Proces duchownego przebiegał za zamkniętymi drzwiami, a na jedynym otwartym posiedzeniu, na którym księdzu ogłoszono drakoński wyrok 11 lat pozbawienia wolności, nie byli obecni ani katolicki Metropolita Mińsko-Mohylewski abp Józef Staniewski, któremu podlega skazany kapłan, ani inni biskupi czy księża, ani przedstawiciel Nuncjatury Apostolskiej na Białorusi.
Portalowi Katolik.life udało się dotrzeć do osób, które kontaktowały się ze skazanym już po ogłoszeniu wyroku. Według nich ksiądz zareagował na wyrok spokojnie, a nawet żartował, porównując go do tych, na które skazywano księży w czasach komunistycznych. Ogólny nastrój skazańca informatorzy Katolik.life ocenili jako dobry.
Wiadomo, że ksiądz Henryk nie przyznał się do zarzucanych mu zbrodni i ma zamiar zaskarżyć wyrok, co może jednak potrwać nawet kilka miesięcy. Duchowny jest przy tym gotów napisać do białoruskiego dyktatora Aleksandra Łukaszenki wniosek o ułaskawienie, jeśli zostanie mu to zaproponowane.

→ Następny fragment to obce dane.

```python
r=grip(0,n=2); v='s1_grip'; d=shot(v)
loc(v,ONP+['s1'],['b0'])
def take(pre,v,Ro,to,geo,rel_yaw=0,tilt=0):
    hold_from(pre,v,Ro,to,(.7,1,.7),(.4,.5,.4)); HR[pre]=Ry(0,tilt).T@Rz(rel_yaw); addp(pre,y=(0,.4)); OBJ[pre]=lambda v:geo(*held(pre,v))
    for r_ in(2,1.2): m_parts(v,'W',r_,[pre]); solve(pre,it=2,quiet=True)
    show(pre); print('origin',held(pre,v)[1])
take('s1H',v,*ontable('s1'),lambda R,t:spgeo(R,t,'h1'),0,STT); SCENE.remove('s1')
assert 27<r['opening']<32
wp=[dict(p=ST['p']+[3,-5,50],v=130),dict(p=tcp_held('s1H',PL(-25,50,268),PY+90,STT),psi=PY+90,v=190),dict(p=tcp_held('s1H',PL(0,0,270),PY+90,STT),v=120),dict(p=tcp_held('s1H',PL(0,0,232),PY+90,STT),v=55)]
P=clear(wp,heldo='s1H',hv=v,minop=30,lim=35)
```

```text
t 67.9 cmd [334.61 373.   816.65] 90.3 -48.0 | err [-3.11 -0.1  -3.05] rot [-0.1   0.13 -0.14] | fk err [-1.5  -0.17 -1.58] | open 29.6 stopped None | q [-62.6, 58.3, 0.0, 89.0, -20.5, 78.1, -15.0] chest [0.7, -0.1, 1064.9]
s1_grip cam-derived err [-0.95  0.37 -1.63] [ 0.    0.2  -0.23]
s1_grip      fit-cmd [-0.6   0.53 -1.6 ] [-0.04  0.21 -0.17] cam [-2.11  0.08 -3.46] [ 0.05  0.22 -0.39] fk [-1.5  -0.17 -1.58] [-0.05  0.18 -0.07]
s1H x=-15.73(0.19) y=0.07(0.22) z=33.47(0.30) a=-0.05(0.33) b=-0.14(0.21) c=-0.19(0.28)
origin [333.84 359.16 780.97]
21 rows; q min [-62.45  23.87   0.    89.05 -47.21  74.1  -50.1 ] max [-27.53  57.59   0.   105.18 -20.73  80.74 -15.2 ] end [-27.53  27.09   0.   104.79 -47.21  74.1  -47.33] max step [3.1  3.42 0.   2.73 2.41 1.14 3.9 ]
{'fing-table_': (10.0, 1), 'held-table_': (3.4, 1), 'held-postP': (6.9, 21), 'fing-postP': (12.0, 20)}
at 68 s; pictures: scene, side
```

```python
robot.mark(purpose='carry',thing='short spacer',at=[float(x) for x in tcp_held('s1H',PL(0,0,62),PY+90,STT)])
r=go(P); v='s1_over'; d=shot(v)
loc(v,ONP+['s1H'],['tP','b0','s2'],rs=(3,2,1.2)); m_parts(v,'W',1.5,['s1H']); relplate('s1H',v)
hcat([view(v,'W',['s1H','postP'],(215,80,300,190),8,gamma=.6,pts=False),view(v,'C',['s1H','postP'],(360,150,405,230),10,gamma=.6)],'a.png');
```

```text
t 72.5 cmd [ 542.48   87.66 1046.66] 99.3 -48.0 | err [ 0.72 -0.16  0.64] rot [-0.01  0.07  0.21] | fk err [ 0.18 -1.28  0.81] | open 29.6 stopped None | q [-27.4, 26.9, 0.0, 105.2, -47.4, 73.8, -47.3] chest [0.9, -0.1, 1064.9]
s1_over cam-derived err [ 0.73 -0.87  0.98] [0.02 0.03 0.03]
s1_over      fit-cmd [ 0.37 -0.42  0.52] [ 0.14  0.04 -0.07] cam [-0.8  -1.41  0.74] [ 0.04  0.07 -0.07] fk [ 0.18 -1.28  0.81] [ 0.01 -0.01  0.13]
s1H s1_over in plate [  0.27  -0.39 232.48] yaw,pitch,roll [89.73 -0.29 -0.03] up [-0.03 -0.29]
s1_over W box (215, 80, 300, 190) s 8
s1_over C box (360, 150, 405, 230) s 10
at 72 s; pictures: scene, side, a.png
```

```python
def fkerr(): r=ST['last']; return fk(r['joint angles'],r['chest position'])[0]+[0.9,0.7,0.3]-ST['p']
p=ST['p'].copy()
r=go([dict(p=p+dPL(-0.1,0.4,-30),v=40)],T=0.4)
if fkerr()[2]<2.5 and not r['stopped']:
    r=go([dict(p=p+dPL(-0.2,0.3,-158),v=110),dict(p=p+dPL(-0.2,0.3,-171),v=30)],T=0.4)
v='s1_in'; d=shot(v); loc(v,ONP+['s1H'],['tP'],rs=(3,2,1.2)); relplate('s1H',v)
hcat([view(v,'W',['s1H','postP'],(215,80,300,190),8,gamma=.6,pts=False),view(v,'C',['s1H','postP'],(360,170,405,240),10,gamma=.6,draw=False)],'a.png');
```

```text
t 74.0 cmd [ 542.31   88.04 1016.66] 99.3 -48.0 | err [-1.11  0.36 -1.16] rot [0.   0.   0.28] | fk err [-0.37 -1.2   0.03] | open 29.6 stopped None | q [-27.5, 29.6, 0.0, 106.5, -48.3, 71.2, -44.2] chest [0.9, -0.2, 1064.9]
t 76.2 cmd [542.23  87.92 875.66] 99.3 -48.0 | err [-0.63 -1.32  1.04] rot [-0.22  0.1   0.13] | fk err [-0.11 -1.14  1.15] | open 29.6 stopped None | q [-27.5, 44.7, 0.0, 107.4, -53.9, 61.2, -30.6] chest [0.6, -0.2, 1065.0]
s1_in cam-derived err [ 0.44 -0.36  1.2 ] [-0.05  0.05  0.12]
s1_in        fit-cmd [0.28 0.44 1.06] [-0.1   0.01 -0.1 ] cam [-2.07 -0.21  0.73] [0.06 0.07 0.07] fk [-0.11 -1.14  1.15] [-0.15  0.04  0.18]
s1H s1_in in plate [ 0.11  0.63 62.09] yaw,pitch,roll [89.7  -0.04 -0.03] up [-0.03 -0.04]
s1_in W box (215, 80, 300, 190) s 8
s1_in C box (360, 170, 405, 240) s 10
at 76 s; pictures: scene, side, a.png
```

Ks. Henryk Okołotowicz ma 64 lata i jest proboszczem parafii pw. św. Józefa w podmińskim Wołożynie. Przed aresztowaniem przeszedł zawał, leczył się onkologicznie i miał operowany żołądek. Za kratami jest przetrzymywany od 17 listopada 2023 roku. Pomimo długiego pobytu w areszcie ksiądz nie traci pogody ducha, mówi, że nadzieje pokłada tylko w Bogu i Jemu powierza swoje życie. Wszystkich, kto go zna, duchowny prosi o modlitwę.
W aresztach i koloniach karnych Białorusi przetrzymywanych jest obecnie 1249 więźniów politycznych, a białoruskie środowisko obrońców praw człowieka uznaje księdza Henryka Okołotowicza za jednego z nich.